Für die Beschäftigten sind in Deutschland die Betriebe, für die Arbeitslosen der Staat und für die allgemeine Bildung ist jeder einzelne verantwortlich. Jeder wurschtelt irgendwie für sich. Dagegen sind in Dänemark Staat, Unternehmen, Gewerkschaften, Individuen und Bildungsträger in ein komplexes System gemeinsamer Verantwortung eingebunden, berichtet Dick Moraal vom Bundesinstitut für Berufsbildung. Wer lernen will, hat dort Anspruch auf Freistellung. Auch Bildungssparen und Job-Rotation gehören zum System. In Frankreich zahlen alle Betriebe in einen Weiterbildungsfonds ein und können ihre Mitarbeiter dafür zu Kursen schicken. Auch das fördert eine breite Teilnahme und verhindert zugleich, dass nur unmittelbar für einen bestimmten Job verwertbares Wissen vermittelt wird. Und schließlich gibt es in Deutschland nicht nur hohe Hürden zwischen den weiterführenden Schulen.
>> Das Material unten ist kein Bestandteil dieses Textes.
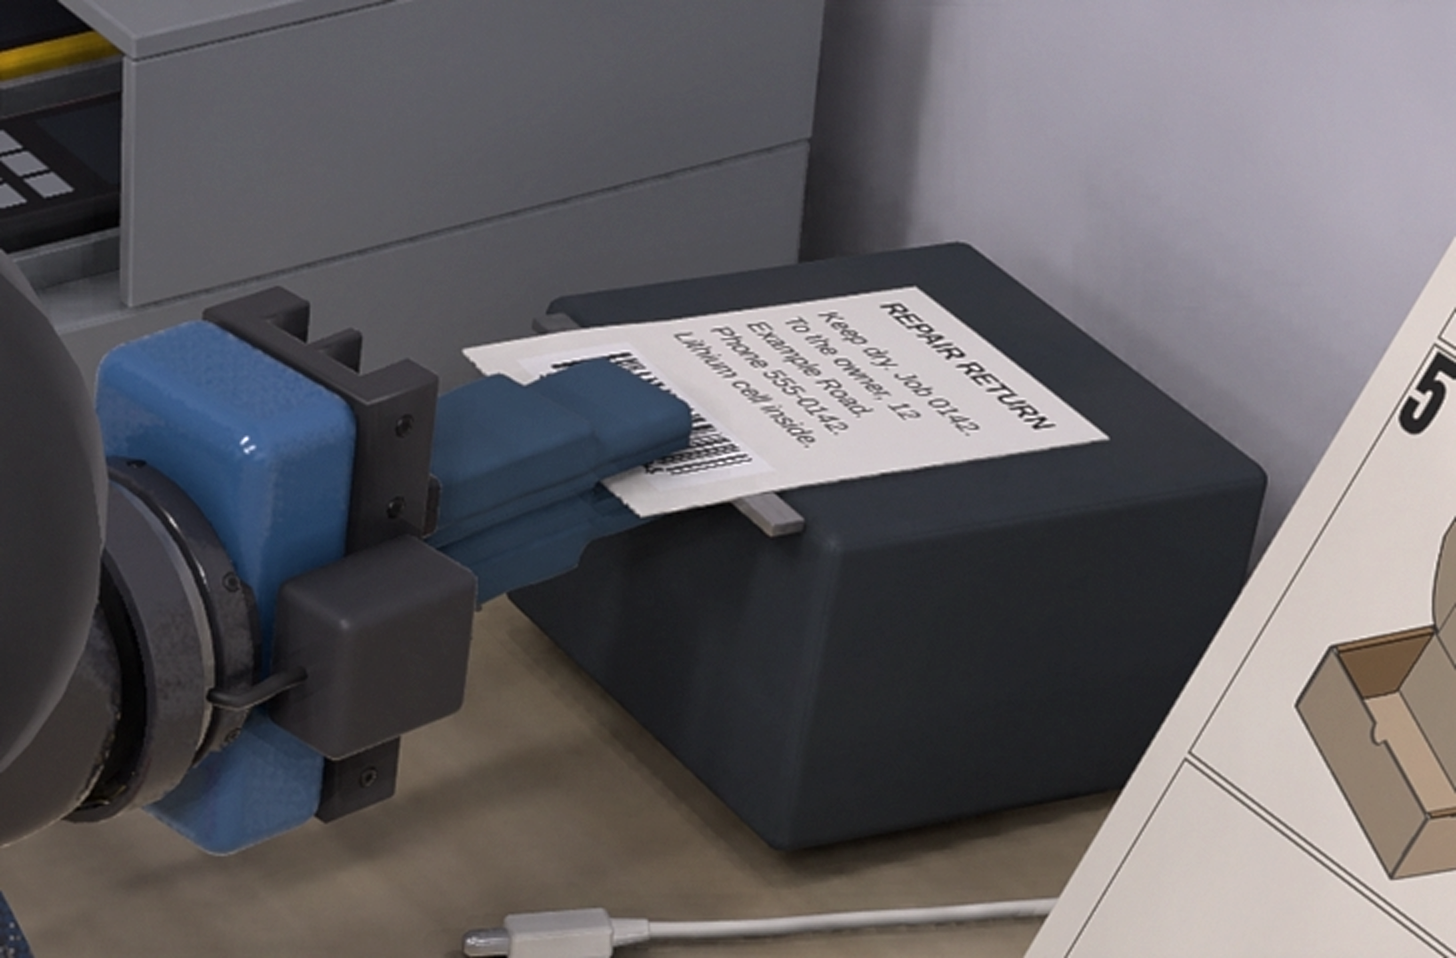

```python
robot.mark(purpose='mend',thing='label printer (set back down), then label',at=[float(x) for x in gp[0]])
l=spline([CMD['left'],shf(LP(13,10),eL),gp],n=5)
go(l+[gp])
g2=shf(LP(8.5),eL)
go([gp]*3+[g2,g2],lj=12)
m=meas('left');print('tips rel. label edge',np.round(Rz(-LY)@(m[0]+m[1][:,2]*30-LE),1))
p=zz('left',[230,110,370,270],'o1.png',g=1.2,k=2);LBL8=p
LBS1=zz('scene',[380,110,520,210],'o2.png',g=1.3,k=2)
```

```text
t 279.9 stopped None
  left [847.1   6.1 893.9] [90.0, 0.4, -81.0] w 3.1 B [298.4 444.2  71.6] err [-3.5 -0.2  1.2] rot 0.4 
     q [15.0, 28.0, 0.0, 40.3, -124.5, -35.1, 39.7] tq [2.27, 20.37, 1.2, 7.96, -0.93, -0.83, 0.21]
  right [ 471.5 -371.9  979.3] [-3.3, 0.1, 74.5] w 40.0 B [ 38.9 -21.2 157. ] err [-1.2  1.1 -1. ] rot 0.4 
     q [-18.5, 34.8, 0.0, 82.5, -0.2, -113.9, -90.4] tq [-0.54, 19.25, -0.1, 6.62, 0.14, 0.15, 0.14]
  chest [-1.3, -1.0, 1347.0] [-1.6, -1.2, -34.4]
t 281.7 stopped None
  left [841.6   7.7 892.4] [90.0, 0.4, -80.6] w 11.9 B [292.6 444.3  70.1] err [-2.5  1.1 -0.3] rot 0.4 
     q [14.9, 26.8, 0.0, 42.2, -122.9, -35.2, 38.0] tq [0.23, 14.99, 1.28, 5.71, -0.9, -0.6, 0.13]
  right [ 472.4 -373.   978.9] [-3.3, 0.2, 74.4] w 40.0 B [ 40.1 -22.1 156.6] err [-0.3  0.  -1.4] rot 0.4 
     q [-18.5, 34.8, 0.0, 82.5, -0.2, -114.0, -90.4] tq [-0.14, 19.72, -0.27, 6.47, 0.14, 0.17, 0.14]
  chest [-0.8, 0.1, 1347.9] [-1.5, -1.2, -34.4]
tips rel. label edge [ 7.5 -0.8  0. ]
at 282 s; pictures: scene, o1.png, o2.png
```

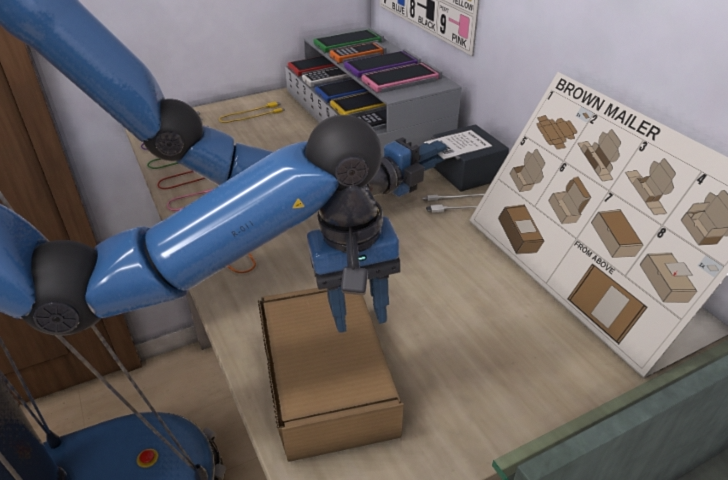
Auch später ist es schwer, vom einmal eingeschlagenen Weg abzuweichen. Nur etwa 1 500 Menschen mit langjähriger Berufserfahrung und ohne Abitur schreiben sich jährlich an deutschen Hochschulen ein. Obwohl sie oft einen Meistertitel mitbringen, werden ihre Vorleistungen nicht anerkannt. In vielen anderen EU-Ländern sind die Universitäten dagegen viel offener. Auch Über-40-Jährige sind dort präsent; in Deutschland ist deren Anteil dagegen laut OECD „kaum messbar”. Dabei sind sich alle Bildungsforscher einig, dass es immer wichtiger wird, Fachwissen mit Kenntnissen aus verschiedenen Lebens- und Arbeitsbereichen miteinander zu verbinden. ver.di-Bundesvorstandsmitglied Petra Gerstenkorn formuliert klar, was eine solche Entwicklung bedeutet: „Wenn sich in Deutschland in punkto Bildung nicht schnell etwas grundlegend ändert, sind wir abgehängt – und zwar auf Dauer.”